2015年5月30日(0時30分頃) | 犯人がTweepieへ不正アクセス、データ取得 →この時点で5万5667件の情報が不正に取得され、外部に流出 |
被害者からの被害届により、警察が調査に乗り出す | |
2016年3月4日 | 警察からフュージョンテクノロジーに情報漏洩の連絡あり →これを受けて同社で調査の結果、情報漏洩が明らかとなる |
2016年3月8日 | フュージョンテクノロジーがお詫びのプレスリリースを発表 |
事件の原因(問題点)
本事件の原因はフュージョンテクノロジーのTweepieサービスを提供しているサーバに対する「SQLインジェクション攻撃」です。
SQLインジェクション攻撃とは
SQLインジェクション攻撃とはアプリケーションに存在する脆弱性を不正に悪用することで、データベースに対して不正なSQL文を発行することでデータベースを不正に操作するものです。
SQL文はデータベースを操作する際には一般的なもので、これを発行することでデータを取得、書き込みなどの処理が可能になります。
データベースの脆弱性が根本的原因
つまり、今回のケースではTweepieのサービスを実行しているサーバのデータベースにSQLインジェクションに関する脆弱性が存在し、悪意を持った第三者はこれを悪用して不正にデータベースを操作することで、会員情報を取得したのです。
したがって根本的な原因としてはデータベースの脆弱性が解消されないままであったことが挙げられます。
漏洩した情報は何か
フュージョンテクノロジーによると、今回の不正アクセスにより漏洩した情報はTweepieに利用者が登録しているメールアドレスとパスワードです。なお、「名前」「住所」「生年月日」「性別」「口座情報」などの個人情報は今回の漏えいした情報の中には含まれていないとのことです。
事件後の対応はどうだったのか
警察によってフュージョンテクノロジーに連絡があってから、同社がとった対応は以下のようになります。
被害者への対応
- 被害実態の確認とお詫びを実施する方針
技術的な対応
WEBアプリケーションの脆弱性の修正
- Web管理画面の不正アクセスを行っていたIPアドレスを遮断
- Web管理画面へのログインをIPアドレスで制御
- ログインIDやパスワードの変更
SQLインジェクション対策の見直しと修正
- SQLインジェクションへの対策と、同脆弱性に対する修正を実施
会社としての対応
- 代表取締役の役員報酬を3か月間50%カット
まとめ(筆者所感)
今回のフュージョンテクノロジーが運営するTweepieサービスへの不正ログインに伴う情報漏洩は、事件発覚後は同社によって比較的迅速な対応が進められたと感じます。

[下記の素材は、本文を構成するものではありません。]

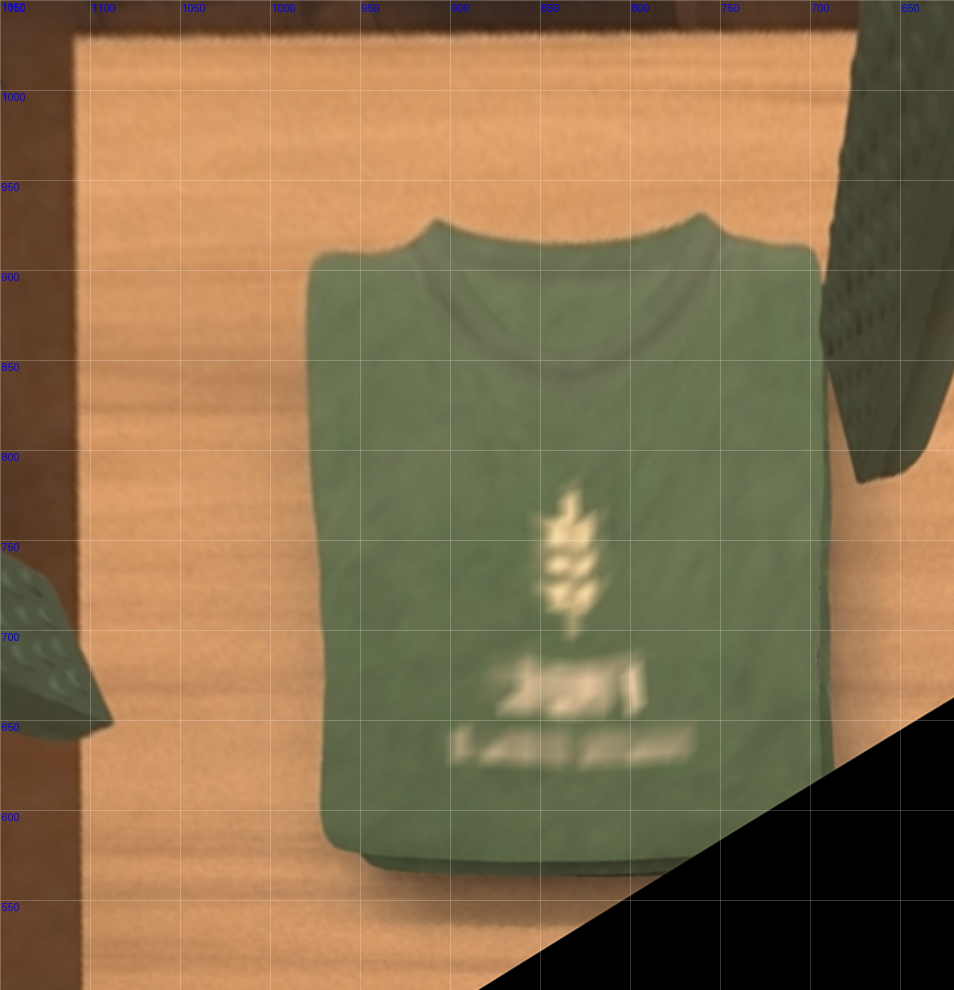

情報漏洩発生後の迅速な対応は、「これ以上の被害の拡大を防ぐ」「企業の信頼の回復」という意味でとても大切なことで、評価に値すると思います。
しかし、この事例での問題は「不正アクセスと情報漏洩に自身で気づけなかったこと」です。フュージョンテクノロジーが情報漏洩に気づいたのは、警察から連絡を受けたことに依っています。しかも不正アクセスから10か月も経っています。
もし被害者が被害届を出さなければ、警察が動かなければ、今でも情報漏洩に気づいてないかもしれません。
したがって同社が行うべきもっとも重要な対策は「不正アクセスの検知」の仕組みを導入することです。自身で不正アクセスを検知し、防御、対策を取るという仕組みを設けない限り、同じことをまた繰り返すでしょう。
不正アクセス検知の仕組みを早急に検討することが望まれます。